According to Akande, children of rape surviviors are often born into complex circumstances making them ideal targets for terrorist recruitment.
"It's a very precarious situation to have somebody raped. Many people can't decide how they're going to raise that kind of a child," he said. "You look at the child and then you remember the evil that was done to you, so [Boko Haram] were hoping that these children, who would be raised of these very nefarious pregnancies, not that anything is wrong with the children, but their plan and their strategy is to raise children that will continue their [evil]."
Gov. Kashim Shettima of Borno, the home state of Boko Haram, recently told government officials he was worried the 214 pregnant women recently rescued from Boko Haram will abandon the children once they are born.
"I am seriously worried with the fact that most women tend to hate and abandon children they deliver from rape," said Shettima, according to the Nigerian press. "Now, the problem is that these children could go to the streets unattended to; they then lack access to food, healthcare and education. The result is that they could indeed inherit their fathers' (ideology) somehow."
Segun reportedly denounced Shettima's comments as "very unfortunate."
The United Nations Population Fund is working to help the former hostages. In the last year, the U.N. agency has delivered over 16,000 babies in northeast Nigeria, although it is unclear whether they are all related to Boko Haram.
"UNFPA is providing sexual and reproductive health services, including ensuring safe delivery and emergency obstetric care, antenatal care services, pregnancy testing, STI screening," Ms. Ratidzai Ndhlovu, UNFPA representative in Nigeria, wrote in an email to CP.
"All these and other related services are possible through the provision of reproductive health kits. UNFPA is working on restoring the dignity of the women and girls by giving them dignity kits with sanitary items and other items that address women's specific needs. UNFPA also provides psychosocial counseling to the traumatized women and girls."

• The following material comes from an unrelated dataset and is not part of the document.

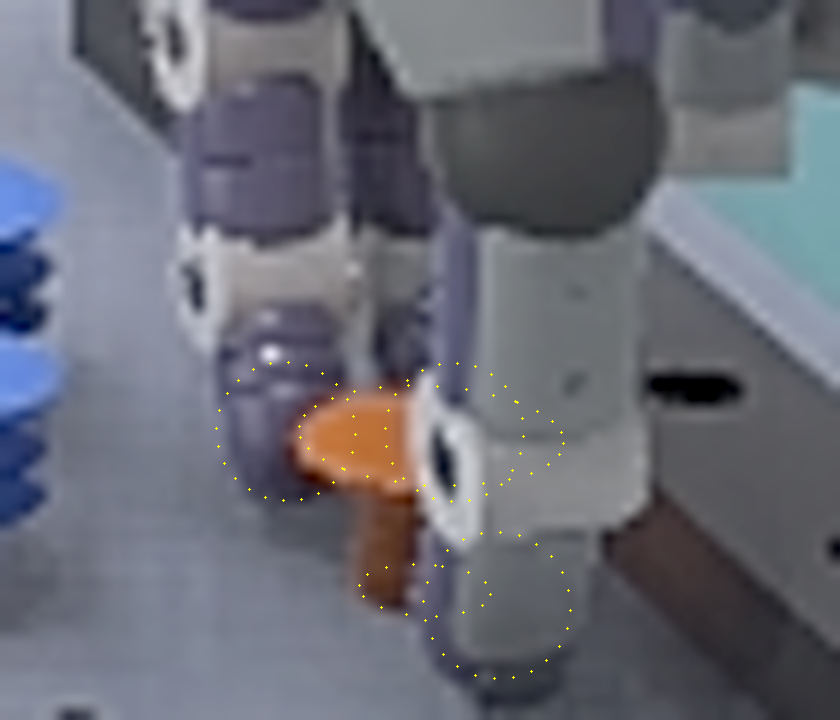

The Sambisa forest rescue comes more than one year after Boko Haram abducted 276 female students from Chibok, Borno, prompting the global campaign "Bring Back Our Girls" to encourage their safe return. Officials have said the Chibok abductees were not among those rescued last month .
For nearly six years, Boko Haram has wreaked havoc in northeastern Nigeria and killed more than 13,000 innocent civilians, mostly Christians, in the name of terrorism and forced more than 1.5 million people from their homes. Experts say the group, which advocates a strict form of Shariah law, is the second-deadliest terrorist group in the world, after Afghanistan's Taliban.